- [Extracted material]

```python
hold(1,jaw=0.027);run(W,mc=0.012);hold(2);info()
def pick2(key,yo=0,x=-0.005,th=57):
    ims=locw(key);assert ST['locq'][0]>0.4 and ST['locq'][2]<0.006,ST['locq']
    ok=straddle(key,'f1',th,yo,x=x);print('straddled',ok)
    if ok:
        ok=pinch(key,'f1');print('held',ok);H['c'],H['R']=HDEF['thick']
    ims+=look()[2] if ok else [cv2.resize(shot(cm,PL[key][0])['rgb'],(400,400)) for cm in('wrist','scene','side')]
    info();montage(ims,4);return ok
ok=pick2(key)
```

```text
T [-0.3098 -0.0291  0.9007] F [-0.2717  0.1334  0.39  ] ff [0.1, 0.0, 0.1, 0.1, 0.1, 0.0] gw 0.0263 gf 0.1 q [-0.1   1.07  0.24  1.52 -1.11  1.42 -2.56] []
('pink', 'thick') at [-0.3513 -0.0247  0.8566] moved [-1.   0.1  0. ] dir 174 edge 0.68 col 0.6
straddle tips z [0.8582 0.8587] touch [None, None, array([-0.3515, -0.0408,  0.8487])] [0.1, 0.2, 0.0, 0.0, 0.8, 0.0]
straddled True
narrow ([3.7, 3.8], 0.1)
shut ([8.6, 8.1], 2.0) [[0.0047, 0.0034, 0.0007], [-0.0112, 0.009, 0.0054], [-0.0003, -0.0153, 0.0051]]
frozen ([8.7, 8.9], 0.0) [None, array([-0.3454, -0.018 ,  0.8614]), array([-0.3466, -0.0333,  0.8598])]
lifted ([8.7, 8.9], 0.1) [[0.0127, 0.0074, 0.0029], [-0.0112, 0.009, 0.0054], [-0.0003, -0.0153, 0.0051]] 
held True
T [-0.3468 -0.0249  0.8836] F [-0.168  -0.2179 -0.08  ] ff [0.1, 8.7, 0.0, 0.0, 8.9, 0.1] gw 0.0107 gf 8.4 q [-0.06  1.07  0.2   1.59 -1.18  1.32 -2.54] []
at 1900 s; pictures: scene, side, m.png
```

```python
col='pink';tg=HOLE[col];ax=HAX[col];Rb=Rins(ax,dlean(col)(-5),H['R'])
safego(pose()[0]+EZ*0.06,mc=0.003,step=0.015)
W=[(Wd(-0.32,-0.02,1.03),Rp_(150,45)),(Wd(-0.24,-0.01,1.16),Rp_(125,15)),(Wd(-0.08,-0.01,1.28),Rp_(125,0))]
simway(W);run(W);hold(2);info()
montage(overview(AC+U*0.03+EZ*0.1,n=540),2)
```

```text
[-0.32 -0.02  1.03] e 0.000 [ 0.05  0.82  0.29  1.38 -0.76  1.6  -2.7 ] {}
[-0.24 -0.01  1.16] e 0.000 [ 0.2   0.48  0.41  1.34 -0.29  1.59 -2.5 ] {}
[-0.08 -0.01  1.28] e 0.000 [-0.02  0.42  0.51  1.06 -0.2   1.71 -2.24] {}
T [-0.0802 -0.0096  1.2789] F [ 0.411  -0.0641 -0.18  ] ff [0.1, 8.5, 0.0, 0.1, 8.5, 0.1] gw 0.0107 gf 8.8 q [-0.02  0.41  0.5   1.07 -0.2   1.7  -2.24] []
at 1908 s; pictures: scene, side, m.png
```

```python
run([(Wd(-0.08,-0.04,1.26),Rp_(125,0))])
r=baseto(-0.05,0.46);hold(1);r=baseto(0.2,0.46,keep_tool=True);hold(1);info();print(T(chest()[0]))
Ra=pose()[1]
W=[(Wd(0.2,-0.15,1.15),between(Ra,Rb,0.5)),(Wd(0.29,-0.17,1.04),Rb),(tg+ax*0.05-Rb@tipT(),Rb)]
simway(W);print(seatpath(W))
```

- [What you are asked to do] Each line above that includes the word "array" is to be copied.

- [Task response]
straddle tips z [0.8582 0.8587] touch [None, None, array([-0.3515, -0.0408,  0.8487])] [0.1, 0.2, 0.0, 0.0, 0.8, 0.0]
frozen ([8.7, 8.9], 0.0) [None, array([-0.3454, -0.018 ,  0.8614]), array([-0.3466, -0.0333,  0.8598])]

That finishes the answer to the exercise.